Par Jean Wesley Pierre
Le drame de Kenscoff, survenu le 19 août 2025, a coûté la vie à deux policiers de l’unité SWAT et blessé plusieurs autres. Ce qui aurait dû être un moment de recueillement et d’unité nationale s’est transformé en miroir cruel de l’incohérence et de l’impréparation de l’État haïtien. Car plus grave que la tragédie elle-même est la gestion désastreuse de l’information et l’incapacité des autorités à livrer un récit clair et cohérent des faits.
D’un côté, la Primature parle de « deux morts et deux blessés ». De l’autre, le président du Conseil présidentiel de transition, Laurent Saint-Cyr, évoque « deux morts et sept blessés ». Deux chiffres, deux réalités parallèles, un même pays. Ces divergences révèlent l’absence d’un système de commandement opérationnel unifié. Comment croire à la capacité de l’État de rétablir la sécurité nationale quand il ne sait même pas compter ses propres victimes ? Cette incohérence n’est pas une simple erreur de communication : elle illustre le chaos administratif, l’improvisation permanente et l’absence de reddition de comptes.

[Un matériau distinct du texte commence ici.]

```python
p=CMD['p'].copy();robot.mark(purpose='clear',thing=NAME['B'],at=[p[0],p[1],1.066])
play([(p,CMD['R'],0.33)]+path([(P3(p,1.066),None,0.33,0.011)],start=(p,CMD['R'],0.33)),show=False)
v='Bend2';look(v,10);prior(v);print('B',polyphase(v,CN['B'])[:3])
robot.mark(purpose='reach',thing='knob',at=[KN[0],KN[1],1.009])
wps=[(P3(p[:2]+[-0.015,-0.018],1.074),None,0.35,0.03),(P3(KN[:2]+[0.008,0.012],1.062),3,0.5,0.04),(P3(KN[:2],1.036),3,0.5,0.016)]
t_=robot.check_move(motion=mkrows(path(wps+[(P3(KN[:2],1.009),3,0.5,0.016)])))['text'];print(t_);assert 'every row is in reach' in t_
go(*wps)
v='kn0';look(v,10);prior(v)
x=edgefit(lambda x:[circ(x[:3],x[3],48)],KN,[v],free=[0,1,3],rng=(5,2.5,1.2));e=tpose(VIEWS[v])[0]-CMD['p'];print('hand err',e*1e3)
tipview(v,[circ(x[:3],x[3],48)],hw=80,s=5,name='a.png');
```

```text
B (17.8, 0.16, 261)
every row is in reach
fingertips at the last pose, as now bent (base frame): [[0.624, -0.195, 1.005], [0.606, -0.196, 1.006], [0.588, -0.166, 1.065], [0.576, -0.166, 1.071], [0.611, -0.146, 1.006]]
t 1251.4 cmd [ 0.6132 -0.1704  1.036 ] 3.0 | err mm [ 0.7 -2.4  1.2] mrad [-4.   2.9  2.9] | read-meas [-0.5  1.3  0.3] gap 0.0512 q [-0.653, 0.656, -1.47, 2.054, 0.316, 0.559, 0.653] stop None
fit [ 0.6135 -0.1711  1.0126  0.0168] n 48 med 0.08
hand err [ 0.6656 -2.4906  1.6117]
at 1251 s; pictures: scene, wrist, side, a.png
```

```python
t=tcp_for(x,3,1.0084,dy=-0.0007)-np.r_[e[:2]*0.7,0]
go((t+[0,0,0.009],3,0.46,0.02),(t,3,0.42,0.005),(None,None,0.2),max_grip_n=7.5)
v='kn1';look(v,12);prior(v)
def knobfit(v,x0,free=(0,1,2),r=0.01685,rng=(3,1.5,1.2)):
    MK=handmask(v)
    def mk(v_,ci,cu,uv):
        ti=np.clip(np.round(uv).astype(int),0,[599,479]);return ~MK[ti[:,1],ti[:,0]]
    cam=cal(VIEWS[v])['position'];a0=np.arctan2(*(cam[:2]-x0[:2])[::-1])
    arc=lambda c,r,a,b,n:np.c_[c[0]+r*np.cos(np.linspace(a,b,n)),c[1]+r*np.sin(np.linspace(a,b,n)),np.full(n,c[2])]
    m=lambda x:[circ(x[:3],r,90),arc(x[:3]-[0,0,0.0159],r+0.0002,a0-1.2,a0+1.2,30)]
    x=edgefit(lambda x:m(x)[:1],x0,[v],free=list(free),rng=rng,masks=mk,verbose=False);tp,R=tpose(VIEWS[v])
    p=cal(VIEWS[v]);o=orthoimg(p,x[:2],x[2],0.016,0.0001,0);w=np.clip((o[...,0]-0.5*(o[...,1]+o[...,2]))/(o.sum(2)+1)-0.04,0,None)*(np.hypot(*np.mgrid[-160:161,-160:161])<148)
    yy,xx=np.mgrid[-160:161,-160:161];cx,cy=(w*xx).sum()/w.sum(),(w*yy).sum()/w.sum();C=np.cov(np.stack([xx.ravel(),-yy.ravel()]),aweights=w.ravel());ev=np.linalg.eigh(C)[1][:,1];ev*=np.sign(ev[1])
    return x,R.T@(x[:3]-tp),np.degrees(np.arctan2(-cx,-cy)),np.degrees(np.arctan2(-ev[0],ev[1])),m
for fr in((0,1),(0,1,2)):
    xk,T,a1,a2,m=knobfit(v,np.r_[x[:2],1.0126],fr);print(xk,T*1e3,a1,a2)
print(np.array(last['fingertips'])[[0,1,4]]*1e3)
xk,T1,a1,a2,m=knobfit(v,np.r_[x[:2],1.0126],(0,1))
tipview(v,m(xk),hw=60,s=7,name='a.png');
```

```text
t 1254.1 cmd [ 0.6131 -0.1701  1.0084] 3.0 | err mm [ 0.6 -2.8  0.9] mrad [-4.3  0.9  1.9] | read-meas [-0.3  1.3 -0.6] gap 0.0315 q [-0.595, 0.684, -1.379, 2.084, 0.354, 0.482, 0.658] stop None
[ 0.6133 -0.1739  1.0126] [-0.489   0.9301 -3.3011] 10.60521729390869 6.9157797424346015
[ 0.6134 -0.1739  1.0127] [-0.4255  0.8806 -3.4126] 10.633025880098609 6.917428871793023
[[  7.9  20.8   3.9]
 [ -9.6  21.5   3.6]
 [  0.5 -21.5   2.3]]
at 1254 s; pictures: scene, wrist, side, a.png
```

Elle jette le doute sur tout le reste : les enquêtes, les promesses, les bilans officiels.
Les communiqués successifs livrés au public n’éclairent rien.
La Police nationale évoque un « incident », sans jamais qualifier les causes ni les responsabilités. La Primature parle d’« accident » provoqué par un « drone kamikaze », transporté « par des habitants dans un geste de bonne foi » une formulation qui frôle l’absurde et révèle un effondrement total des protocoles de sécurité. Le Conseil présidentiel, lui, se réfugie dans les grandes phrases : « aucun sacrifice ne sera oublié », « moyens accrus », « solidarité nationale ». Dans cette grammaire officielle, chaque mot atténue, dilue, détourne. Le réel est masqué par la rhétorique. Le bilan devient flou, la responsabilité disparaît, la vérité est renvoyée à un « moment opportun » qui ne vient jamais.
Au-delà des mots, l’événement de Kenscoff révèle une chaîne de fautes graves :
- Périmètre de sécurité inexistant : Comment un engin explosif a-t-il pu franchir les contrôles et atteindre une base SWAT?
- Absence de doctrine anti-drones : aucune mention d’équipements ou de protocoles pour détecter et neutraliser ce type de menace.
- Improvisation mortelle : le simple fait que des civils puissent transporter un objet aussi dangereux vers une unité spécialisée témoigne d’une culture de l’amateurisme institutionnalisé.
Chaîne de commandement éclatée : 2 voix officielles, plusieurs versions différentes. Résultat : confusion totale et perte de confiance publique. Ces défaillances ne sont pas techniques seulement, elles sont politiques. Elles reflètent l’incapacité des dirigeants à anticiper, à planifier et à protéger leurs propres forces.
Les discours officiels multiplient les formules vagues : « renforcer », « protéger », « doter », « accompagner ». Mais nulle part n’apparaissent des chiffres, des délais, des procédures ou des responsabilités précises.
Or, dans toute politique de sécurité sérieuse, la transparence est non négociable : un bilan consolidé, un calendrier d’enquête, des sanctions en cas de fautes, un soutien réel aux familles, et surtout, une révision immédiate des procédures de protection. Rien de cela n’a été annoncé.
À Kenscoff, ce ne sont pas seulement deux policiers qui sont tombés. C’est aussi la vérité. Une vérité qu’un État digne aurait dû livrer avec clarté, courage et sens du devoir. À la place, les Haïtiens ont eu droit à des bilans contradictoires, à des euphémismes bureaucratiques et à une pluie de promesses creuses.
Tant que l’État s’obstine à maquiller la réalité au lieu de l’affronter, la sécurité continuera de se dégrader. Car on ne combat pas les gangs, ni les menaces terroristes, avec des discours de condoléances et des slogans patriotiques. On les combat avec des stratégies, des procédures respectées, des équipements adaptés et une redevabilité claire.
Le drame de Kenscoff aurait pu être une tragédie unificatrice. Il devient un révélateur d’irresponsabilité. L’État haïtien s’est montré incapable d’énoncer un fait aussi simple que le nombre exact de ses victimes. Cette faillite, en apparence symbolique, est en réalité fondamentale : un État qui ne peut compter ses morts ne pourra jamais protéger les vivants.
Les policiers tombés ne demandent pas de belles phrases. Ils réclament, par leur sacrifice, une vérité nue et une gouvernance responsable. À défaut, leurs vies auront été sacrifiées une seconde fois sur l’autel de l’irresponsabilité et de la lâcheté politique.